Interest in the vapor-extraction (Vapex) process for heavy-oil and bitumen recovery has grown considerably as a viable and environmentally friendly alternative to the currently used thermal methods. The potential for the success of the Vapex process is even more attractive in some scenarios that preclude the thermal methods. The presence of an overlying gas cap and/or bottomwater aquifer, thin pay zones, low thermal conductivity, high watersaturation, and unacceptable heat losses to overburden and under burden formations are some of the limitations with the thermal techniques, which potentially can be overcome by Vapex implementation. However, predicted low production rates by previous researchers for field application of the Vapex technique remain a serious barrier to commercial applications of the process. The scaleup methods that have been used by previous workers for translating the laboratory results to field predictions were based primarily on the reservoir transmissibility. An analytical model developed by Butler and Mokrys showed that the oil rate should be proportional to the square root of reservoir transmissibility. The effect of convective dispersion between solvent and virgin heavy oil in porous media was ignored in developing this model.
The main objective of this work is to develop an improved scaleup method for the Vapex process using physical-model experiments carried out in models of different sizes. In this paper, we report the results of a new series of experiments that extend the previously reported results of Karmaker and Maini to a significantly wider range of model heights. These new experiments used a new design of slice-type physical models that places the sandpack in the annulus formed by two cylindrical pipes. Combining the new results with the previous data of Karmaker and Maini, we show that the transmissibility-based scaling-up method seriously under predicts the results at larger scales. This observation suggests that much higher rates can be expected in the field implementation of the Vapex process.
A new correlation also has been proposed for scaling up the experimental data to the real field cases. It indicates the height dependency of the convective-dispersion contribution, which can be the dominant mass-transfer mechanism for the process, to be a higher order than previously postulated. Experimental results from this work show that the stabilized rate is a function of drainage height to the power of 1.1 to 1.3, instead of the square-root functionality of the Butler and Mokrys model.
Cost-effective heavy-oil- and bitumen-recovery methods are still challenging issues that have not been fully resolved. The huge volume of almost immobile hydrocarbon resources in the world, especially located in Canada, Venezuela, and the United States (approximately six times the total conventional oil reserves), offers unlimited challenges and opportunities to researchers. The high viscosity and low mobility of these oils cause the primary recovery to be very low. The adverse mobility-ratio problem also limits the application of waterflooding to these reservoirs. The overall recovery that can be achieved before the enhanced-oil-recovery (EOR) methods usually does not exceed 6 to 8%of the original oil in place.

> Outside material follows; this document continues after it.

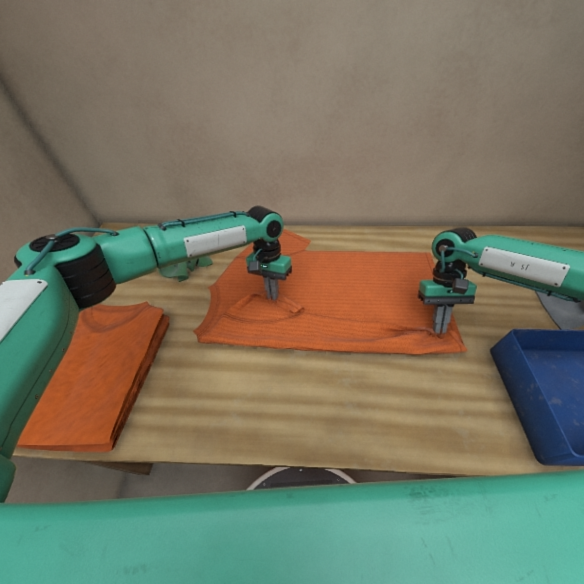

The well-known observation of a dramatic decrease in the viscosity of heavy oil with temperature increase makes the thermal-recovery methods, such as steamflooding, cyclic steam stimulation (CSS), in-situ combustion, and (more recently) the steam-assisted gravity drainage (SAGD) process the obvious choices. However, thermal methods are not universally applicable to highly viscous heavy-oil reservoirs. The low recovery factors associated with CSS(inefficient steamflood in highly viscous oils and a relatively high mobility requirement), in addition to the process-control difficulties for the in-situ combustion technique, are some of the obstacles that leave the SAGD process as the only thermal option for heavy-oil and bitumen recovery in many reservoirs. In the SAGD process, two horizontal wells located in the same vertical plane are used to inject the steam from the upper well and produce heated oil from the lower well.
The Vapex process, which was initially proposed by Butler and Mokrys, is a solvent-based analog of the SAGD process, which can be considered when the SAGD is likely to be problematic. In thin reservoirs, the amount of heat loss to the surrounding formations makes the SAGD uneconomic. Also, in low-permeability carbonate reservoirs in which the heat capacity per volume of oil is high, the steam/oil ratio is not economically attractive. The presence of the bottom aquifer and/or a thin gas cap can be counted as an advantage for the Vapex process, whereas they are troublesome for SAGD. In terms of energy consideration, it has been reported that Vapex needs only a fraction of the energy used for SAGD. Also, Vapex has smaller upfront capital requirements compared to SAGD, in which 30% of the capital investment goes towards team-generation equipment.